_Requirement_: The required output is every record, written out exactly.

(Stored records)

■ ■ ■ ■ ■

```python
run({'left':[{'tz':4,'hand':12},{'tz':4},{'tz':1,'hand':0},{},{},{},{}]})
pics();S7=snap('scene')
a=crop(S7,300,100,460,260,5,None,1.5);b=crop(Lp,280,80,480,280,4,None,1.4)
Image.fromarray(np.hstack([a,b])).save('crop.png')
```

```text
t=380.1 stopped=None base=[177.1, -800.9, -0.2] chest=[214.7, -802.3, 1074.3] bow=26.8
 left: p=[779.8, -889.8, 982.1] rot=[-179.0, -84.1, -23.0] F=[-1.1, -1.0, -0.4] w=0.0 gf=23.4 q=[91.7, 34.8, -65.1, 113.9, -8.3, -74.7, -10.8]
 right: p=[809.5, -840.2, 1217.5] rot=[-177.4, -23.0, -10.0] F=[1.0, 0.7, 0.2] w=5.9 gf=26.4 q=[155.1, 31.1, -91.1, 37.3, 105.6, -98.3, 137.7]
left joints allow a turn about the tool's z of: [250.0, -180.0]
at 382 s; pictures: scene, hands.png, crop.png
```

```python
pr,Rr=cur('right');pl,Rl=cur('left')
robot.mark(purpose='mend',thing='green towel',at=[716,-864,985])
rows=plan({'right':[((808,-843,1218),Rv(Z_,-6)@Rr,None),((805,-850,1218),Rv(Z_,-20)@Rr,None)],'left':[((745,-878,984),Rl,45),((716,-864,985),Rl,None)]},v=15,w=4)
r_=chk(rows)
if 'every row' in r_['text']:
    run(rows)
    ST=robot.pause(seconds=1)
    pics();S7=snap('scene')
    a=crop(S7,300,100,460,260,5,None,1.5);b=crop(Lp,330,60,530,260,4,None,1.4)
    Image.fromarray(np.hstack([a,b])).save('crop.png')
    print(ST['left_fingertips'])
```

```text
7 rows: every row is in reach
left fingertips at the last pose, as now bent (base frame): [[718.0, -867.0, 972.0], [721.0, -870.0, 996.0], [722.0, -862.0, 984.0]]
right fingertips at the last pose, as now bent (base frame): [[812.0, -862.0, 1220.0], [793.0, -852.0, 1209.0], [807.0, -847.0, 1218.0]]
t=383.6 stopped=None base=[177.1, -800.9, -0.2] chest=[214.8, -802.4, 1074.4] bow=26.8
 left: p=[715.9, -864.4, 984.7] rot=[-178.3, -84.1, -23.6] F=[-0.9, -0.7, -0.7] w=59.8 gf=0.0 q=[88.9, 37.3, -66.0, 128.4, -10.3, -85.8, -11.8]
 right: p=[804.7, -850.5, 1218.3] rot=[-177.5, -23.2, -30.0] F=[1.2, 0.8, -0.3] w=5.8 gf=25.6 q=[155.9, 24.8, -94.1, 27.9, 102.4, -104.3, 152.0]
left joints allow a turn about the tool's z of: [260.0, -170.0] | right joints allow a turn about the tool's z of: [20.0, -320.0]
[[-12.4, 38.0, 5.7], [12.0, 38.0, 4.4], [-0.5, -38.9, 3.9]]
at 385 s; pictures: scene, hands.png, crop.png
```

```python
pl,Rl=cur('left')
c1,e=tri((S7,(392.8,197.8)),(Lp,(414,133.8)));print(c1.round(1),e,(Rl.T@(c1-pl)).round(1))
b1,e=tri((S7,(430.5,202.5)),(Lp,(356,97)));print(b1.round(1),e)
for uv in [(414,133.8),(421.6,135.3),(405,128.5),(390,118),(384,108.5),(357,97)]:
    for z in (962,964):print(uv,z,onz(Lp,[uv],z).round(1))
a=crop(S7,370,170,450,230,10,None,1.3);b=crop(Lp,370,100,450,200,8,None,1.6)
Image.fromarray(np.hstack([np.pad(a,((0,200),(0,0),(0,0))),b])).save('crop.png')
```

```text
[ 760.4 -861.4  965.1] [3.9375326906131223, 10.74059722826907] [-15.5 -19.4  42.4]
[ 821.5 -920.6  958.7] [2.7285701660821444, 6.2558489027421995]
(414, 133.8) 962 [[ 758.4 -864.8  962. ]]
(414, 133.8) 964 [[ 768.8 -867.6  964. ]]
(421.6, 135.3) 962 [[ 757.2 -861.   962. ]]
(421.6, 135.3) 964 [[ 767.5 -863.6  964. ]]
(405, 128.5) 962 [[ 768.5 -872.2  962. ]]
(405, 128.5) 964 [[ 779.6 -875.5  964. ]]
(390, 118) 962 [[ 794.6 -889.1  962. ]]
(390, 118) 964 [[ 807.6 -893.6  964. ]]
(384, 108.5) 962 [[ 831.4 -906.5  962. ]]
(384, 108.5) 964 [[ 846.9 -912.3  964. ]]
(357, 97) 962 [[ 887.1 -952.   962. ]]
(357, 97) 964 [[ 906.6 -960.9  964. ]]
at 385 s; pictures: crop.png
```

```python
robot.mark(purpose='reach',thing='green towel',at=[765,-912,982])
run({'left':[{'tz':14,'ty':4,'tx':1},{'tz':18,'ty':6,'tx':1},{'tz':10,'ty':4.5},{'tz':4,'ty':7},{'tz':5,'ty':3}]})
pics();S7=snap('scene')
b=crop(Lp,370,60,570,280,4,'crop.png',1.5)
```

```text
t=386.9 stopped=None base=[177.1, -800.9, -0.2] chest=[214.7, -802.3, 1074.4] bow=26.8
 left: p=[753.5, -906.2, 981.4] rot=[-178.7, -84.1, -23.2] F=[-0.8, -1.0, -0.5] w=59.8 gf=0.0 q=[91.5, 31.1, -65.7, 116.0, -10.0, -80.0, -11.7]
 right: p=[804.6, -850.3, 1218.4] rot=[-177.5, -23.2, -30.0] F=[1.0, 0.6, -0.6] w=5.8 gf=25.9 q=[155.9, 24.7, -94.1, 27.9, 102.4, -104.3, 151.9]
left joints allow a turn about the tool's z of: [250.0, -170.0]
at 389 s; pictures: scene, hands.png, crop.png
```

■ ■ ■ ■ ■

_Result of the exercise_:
```python
run({'left':[{'tz':4,'hand':12},{'tz':4},{'tz':1,'hand':0},{},{},{},{}]})
pics();S7=snap('scene')
a=crop(S7,300,100,460,260,5,None,1.5);b=crop(Lp,280,80,480,280,4,None,1.4)
Image.fromarray(np.hstack([a,b])).save('crop.png')
```

```text
t=380.1 stopped=None base=[177.1, -800.9, -0.2] chest=[214.7, -802.3, 1074.3] bow=26.8
 left: p=[779.8, -889.8, 982.1] rot=[-179.0, -84.1, -23.0] F=[-1.1, -1.0, -0.4] w=0.0 gf=23.4 q=[91.7, 34.8, -65.1, 113.9, -8.3, -74.7, -10.8]
 right: p=[809.5, -840.2, 1217.5] rot=[-177.4, -23.0, -10.0] F=[1.0, 0.7, 0.2] w=5.9 gf=26.4 q=[155.1, 31.1, -91.1, 37.3, 105.6, -98.3, 137.7]
left joints allow a turn about the tool's z of: [250.0, -180.0]
at 382 s; pictures: scene, hands.png, crop.png
```

```python
pr,Rr=cur('right');pl,Rl=cur('left')
robot.mark(purpose='mend',thing='green towel',at=[716,-864,985])
rows=plan({'right':[((808,-843,1218),Rv(Z_,-6)@Rr,None),((805,-850,1218),Rv(Z_,-20)@Rr,None)],'left':[((745,-878,984),Rl,45),((716,-864,985),Rl,None)]},v=15,w=4)
r_=chk(rows)
if 'every row' in r_['text']:
    run(rows)
    ST=robot.pause(seconds=1)
    pics();S7=snap('scene')
    a=crop(S7,300,100,460,260,5,None,1.5);b=crop(Lp,330,60,530,260,4,None,1.4)
    Image.fromarray(np.hstack([a,b])).save('crop.png')
    print(ST['left_fingertips'])
```

```text
7 rows: every row is in reach
left fingertips at the last pose, as now bent (base frame): [[718.0, -867.0, 972.0], [721.0, -870.0, 996.0], [722.0, -862.0, 984.0]]
right fingertips at the last pose, as now bent (base frame): [[812.0, -862.0, 1220.0], [793.0, -852.0, 1209.0], [807.0, -847.0, 1218.0]]
t=383.6 stopped=None base=[177.1, -800.9, -0.2] chest=[214.8, -802.4, 1074.4] bow=26.8
 left: p=[715.9, -864.4, 984.7] rot=[-178.3, -84.1, -23.6] F=[-0.9, -0.7, -0.7] w=59.8 gf=0.0 q=[88.9, 37.3, -66.0, 128.4, -10.3, -85.8, -11.8]
 right: p=[804.7, -850.5, 1218.3] rot=[-177.5, -23.2, -30.0] F=[1.2, 0.8, -0.3] w=5.8 gf=25.6 q=[155.9, 24.8, -94.1, 27.9, 102.4, -104.3, 152.0]
left joints allow a turn about the tool's z of: [260.0, -170.0] | right joints allow a turn about the tool's z of: [20.0, -320.0]
[[-12.4, 38.0, 5.7], [12.0, 38.0, 4.4], [-0.5, -38.9, 3.9]]
at 385 s; pictures: scene, hands.png, crop.png
```

```python
pl,Rl=cur('left')
c1,e=tri((S7,(392.8,197.8)),(Lp,(414,133.8)));print(c1.round(1),e,(Rl.T@(c1-pl)).round(1))
b1,e=tri((S7,(430.5,202.5)),(Lp,(356,97)));print(b1.round(1),e)
for uv in [(414,133.8),(421.6,135.3),(405,128.5),(390,118),(384,108.5),(357,97)]:
    for z in (962,964):print(uv,z,onz(Lp,[uv],z).round(1))
a=crop(S7,370,170,450,230,10,None,1.3);b=crop(Lp,370,100,450,200,8,None,1.6)
Image.fromarray(np.hstack([np.pad(a,((0,200),(0,0),(0,0))),b])).save('crop.png')
```

```text
[ 760.4 -861.4  965.1] [3.9375326906131223, 10.74059722826907] [-15.5 -19.4  42.4]
[ 821.5 -920.6  958.7] [2.7285701660821444, 6.2558489027421995]
(414, 133.8) 962 [[ 758.4 -864.8  962. ]]
(414, 133.8) 964 [[ 768.8 -867.6  964. ]]
(421.6, 135.3) 962 [[ 757.2 -861.   962. ]]
(421.6, 135.3) 964 [[ 767.5 -863.6  964. ]]
(405, 128.5) 962 [[ 768.5 -872.2  962. ]]
(405, 128.5) 964 [[ 779.6 -875.5  964. ]]
(390, 118) 962 [[ 794.6 -889.1  962. ]]
(390, 118) 964 [[ 807.6 -893.6  964. ]]
(384, 108.5) 962 [[ 831.4 -906.5  962. ]]
(384, 108.5) 964 [[ 846.9 -912.3  964. ]]
(357, 97) 962 [[ 887.1 -952.   962. ]]
(357, 97) 964 [[ 906.6 -960.9  964. ]]
at 385 s; pictures: crop.png
```

```python
robot.mark(purpose='reach',thing='green towel',at=[765,-912,982])
run({'left':[{'tz':14,'ty':4,'tx':1},{'tz':18,'ty':6,'tx':1},{'tz':10,'ty':4.5},{'tz':4,'ty':7},{'tz':5,'ty':3}]})
pics();S7=snap('scene')
b=crop(Lp,370,60,570,280,4,'crop.png',1.5)
```

```text
t=386.9 stopped=None base=[177.1, -800.9, -0.2] chest=[214.7, -802.3, 1074.4] bow=26.8
 left: p=[753.5, -906.2, 981.4] rot=[-178.7, -84.1, -23.2] F=[-0.8, -1.0, -0.5] w=59.8 gf=0.0 q=[91.5, 31.1, -65.7, 116.0, -10.0, -80.0, -11.7]
 right: p=[804.6, -850.3, 1218.4] rot=[-177.5, -23.2, -30.0] F=[1.0, 0.6, -0.6] w=5.8 gf=25.9 q=[155.9, 24.7, -94.1, 27.9, 102.4, -104.3, 151.9]
left joints allow a turn about the tool's z of: [250.0, -170.0]
at 389 s; pictures: scene, hands.png, crop.png
```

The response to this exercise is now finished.